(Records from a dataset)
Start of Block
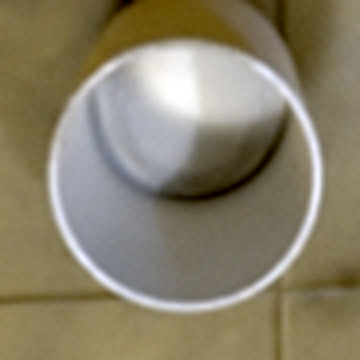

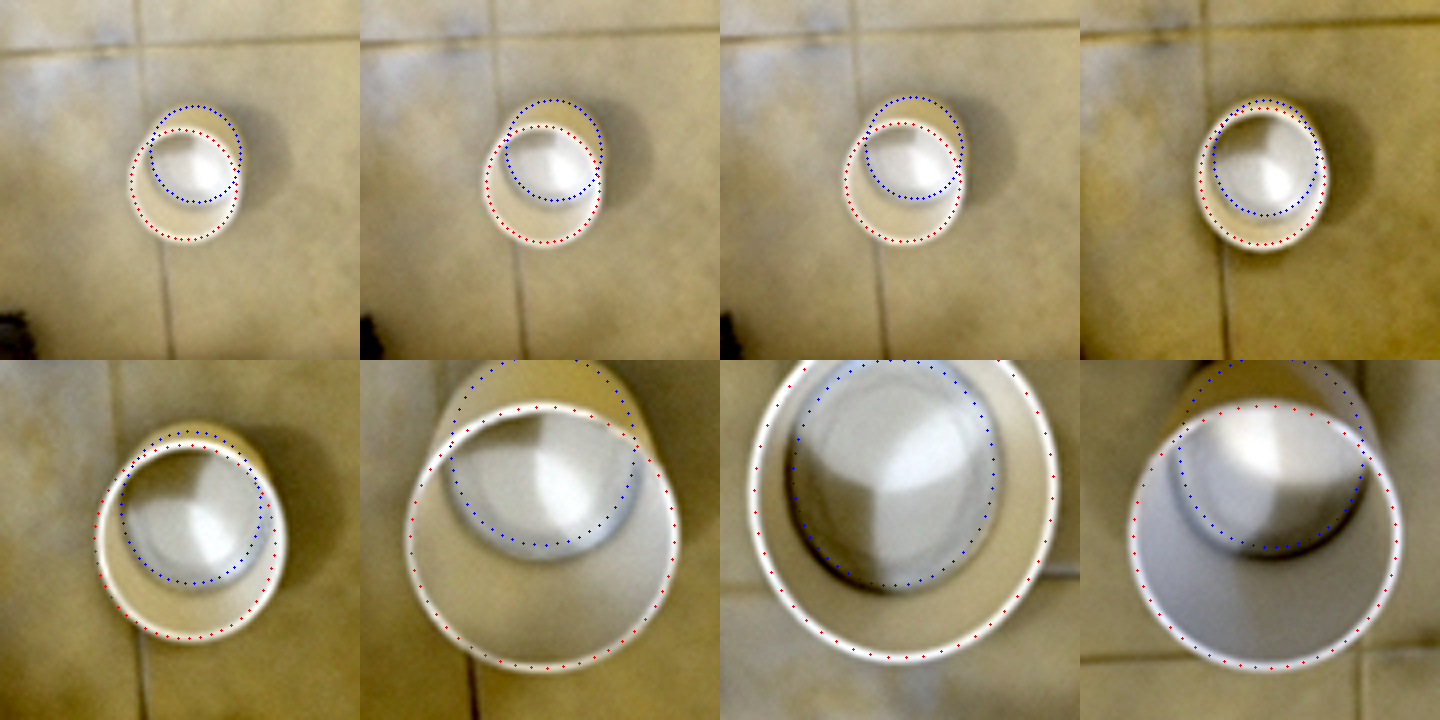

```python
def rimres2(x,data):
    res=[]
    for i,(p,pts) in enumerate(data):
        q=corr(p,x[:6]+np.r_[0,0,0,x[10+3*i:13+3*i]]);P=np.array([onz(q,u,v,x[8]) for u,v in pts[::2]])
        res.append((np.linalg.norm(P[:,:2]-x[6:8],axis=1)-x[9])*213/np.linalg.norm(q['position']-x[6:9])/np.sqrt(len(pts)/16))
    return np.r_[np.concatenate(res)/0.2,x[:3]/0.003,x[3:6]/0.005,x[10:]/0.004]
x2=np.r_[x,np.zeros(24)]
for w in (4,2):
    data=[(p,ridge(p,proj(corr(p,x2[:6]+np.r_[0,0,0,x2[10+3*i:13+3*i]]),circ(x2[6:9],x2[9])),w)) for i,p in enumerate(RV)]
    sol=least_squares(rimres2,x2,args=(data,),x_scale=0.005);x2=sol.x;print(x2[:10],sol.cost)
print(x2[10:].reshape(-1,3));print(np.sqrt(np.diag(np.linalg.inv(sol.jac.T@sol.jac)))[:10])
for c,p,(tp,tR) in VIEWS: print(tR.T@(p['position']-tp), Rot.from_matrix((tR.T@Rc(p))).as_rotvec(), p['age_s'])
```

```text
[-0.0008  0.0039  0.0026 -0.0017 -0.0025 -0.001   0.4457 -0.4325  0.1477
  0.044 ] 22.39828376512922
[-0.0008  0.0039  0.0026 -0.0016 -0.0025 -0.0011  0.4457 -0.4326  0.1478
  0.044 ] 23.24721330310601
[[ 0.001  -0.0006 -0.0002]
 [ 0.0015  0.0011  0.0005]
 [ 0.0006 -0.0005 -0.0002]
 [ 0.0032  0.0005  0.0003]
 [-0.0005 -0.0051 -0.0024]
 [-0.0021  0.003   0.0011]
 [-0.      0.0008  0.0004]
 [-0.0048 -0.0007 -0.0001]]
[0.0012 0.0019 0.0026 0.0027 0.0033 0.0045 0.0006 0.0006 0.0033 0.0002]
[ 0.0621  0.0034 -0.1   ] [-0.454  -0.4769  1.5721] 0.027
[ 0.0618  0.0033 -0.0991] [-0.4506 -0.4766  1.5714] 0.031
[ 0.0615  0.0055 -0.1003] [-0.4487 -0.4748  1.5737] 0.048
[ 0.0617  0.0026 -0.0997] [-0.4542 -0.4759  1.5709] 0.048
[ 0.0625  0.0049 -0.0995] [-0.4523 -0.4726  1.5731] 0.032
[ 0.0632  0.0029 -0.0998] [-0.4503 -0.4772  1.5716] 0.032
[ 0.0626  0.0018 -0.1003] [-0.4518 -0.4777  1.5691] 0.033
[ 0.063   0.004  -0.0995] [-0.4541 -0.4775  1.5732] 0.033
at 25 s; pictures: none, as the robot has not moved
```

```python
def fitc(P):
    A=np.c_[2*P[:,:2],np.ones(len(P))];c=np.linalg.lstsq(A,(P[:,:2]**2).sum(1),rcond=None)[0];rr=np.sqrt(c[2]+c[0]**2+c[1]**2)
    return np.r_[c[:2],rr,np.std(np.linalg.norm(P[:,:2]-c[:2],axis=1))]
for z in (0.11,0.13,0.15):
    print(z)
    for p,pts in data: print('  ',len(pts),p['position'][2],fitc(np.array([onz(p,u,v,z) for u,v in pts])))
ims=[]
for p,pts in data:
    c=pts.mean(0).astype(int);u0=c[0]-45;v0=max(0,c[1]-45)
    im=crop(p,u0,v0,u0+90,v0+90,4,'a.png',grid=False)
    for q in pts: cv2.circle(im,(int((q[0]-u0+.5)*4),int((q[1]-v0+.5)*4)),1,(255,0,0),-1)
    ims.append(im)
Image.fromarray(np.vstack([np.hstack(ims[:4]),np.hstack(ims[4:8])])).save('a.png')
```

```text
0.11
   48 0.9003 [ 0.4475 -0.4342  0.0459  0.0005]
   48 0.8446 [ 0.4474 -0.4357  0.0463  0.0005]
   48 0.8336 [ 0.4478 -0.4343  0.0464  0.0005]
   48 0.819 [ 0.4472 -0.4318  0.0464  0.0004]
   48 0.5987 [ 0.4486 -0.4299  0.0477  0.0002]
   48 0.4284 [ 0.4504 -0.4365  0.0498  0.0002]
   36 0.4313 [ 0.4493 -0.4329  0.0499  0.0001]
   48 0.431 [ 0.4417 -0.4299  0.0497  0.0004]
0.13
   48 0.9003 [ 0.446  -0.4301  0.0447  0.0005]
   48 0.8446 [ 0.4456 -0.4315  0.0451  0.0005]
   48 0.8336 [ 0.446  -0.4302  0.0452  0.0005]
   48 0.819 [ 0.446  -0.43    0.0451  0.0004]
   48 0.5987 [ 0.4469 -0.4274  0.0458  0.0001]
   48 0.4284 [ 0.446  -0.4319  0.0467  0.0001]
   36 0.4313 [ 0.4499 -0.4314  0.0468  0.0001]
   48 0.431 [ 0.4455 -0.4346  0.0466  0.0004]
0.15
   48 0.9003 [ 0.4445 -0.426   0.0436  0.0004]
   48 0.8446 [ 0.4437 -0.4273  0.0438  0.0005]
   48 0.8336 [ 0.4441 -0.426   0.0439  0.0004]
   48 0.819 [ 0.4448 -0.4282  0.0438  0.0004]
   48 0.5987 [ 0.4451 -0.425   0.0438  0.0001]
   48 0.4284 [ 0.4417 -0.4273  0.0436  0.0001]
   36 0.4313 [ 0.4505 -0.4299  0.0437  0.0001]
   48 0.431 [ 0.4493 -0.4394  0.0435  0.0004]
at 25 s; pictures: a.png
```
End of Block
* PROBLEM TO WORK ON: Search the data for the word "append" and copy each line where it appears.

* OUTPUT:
        res.append((np.linalg.norm(P[:,:2]-x[6:8],axis=1)-x[9])*213/np.linalg.norm(q['position']-x[6:9])/np.sqrt(len(pts)/16))
    ims.append(im)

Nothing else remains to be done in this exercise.